Driving around Chicago the other day and lost in my mind, I was struck by how the geography of this city is a living witness to my spiritual journey. For every doctrinaire pilgrimage to Makkah or desperate searching for a Western-toilet in Varanasi, there is a building in Chicagoland (the local term for the Chicago metropolitan area) where I have experienced global religious traditions. Baha’i, Gaudiya Vaishnava, Protestant, Catholic, Sunni, Shi’i, Thai Buddhist, and more all have a place here. Over the years, I have been blessed to encounter many of the hundreds of sacred spaces found in my hometown.
I am incapable of recounting every place and every meaningful moment, but here is a map of the ones that come to mind:
There is Kenilworth Union Church, just down the street from my parents’ house. I was raised in this Protestant space, and it is where I formally rejected Confirmation when I was in junior high.
ISCKON Chicago on Lunt Avenue is where I first bought a copy of the Bhagavad Gita, the moment that launched me on the path of asking the deepest questions I know how to ask.

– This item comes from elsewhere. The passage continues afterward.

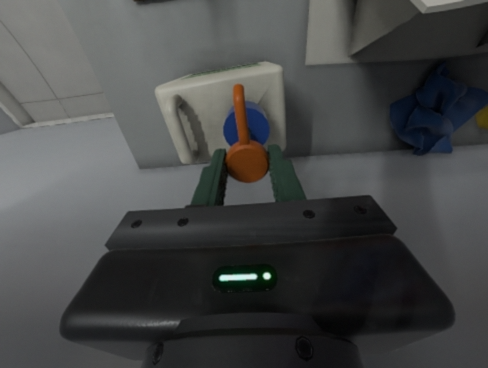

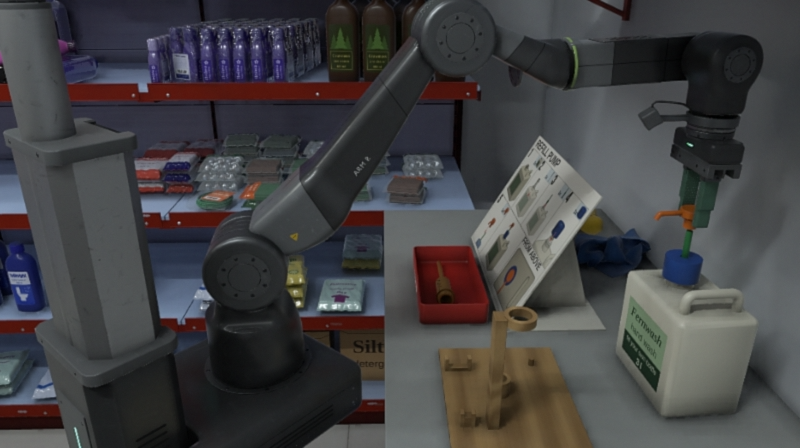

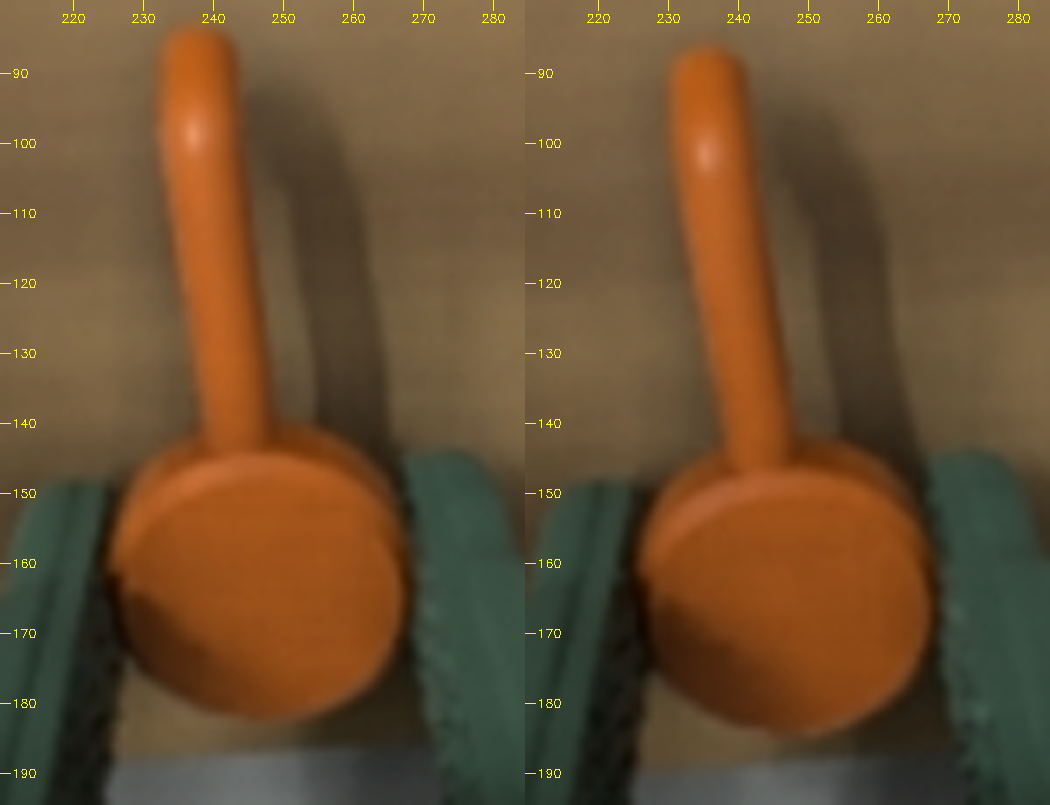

Islamic Foundation of Villa Park is the only mosque my parents’ have visited in the United States, once for my mother-in-law’s janazah (God have mercy on her), and another for an interfaith speech I delivered.
I spent 9 days studying at Baitul Ilm, a mosque in Streamwood, and try to go there when I can.
I helped (along with many others) establish Ta’leef Chicago on the Near South Side, and it is probably the space where I see the most people I know personally.
There are so many other places – these are just a few to sketch my path. But what really matters is that “the Lord of Humanity, the King of Humanity, the God of Humanity” watches over it all. The Creator (al-Khaliq) who made Lake Michigan to provide us fresh water. The Just (al-‘Adl) who will judge past generations for what they did to the Natives who first lived here. The Benefactor (al-Nafi’) who brought 1500 Rohingya to the Devon area so that they can begin again.
I have exerted myself as much as I know how. I have traveled around the world to the best places I could find. And on this day, after all is said and done, I am writing this in the bedroom that has been mine since I was 1 year old. How did it ever turn out this way? Human beings plan, and God plans, and God is the best of planners.
May God grant to all the souls of Chicagoland good in this world, good in the next, and protection from the punishment of the Fire, ameen.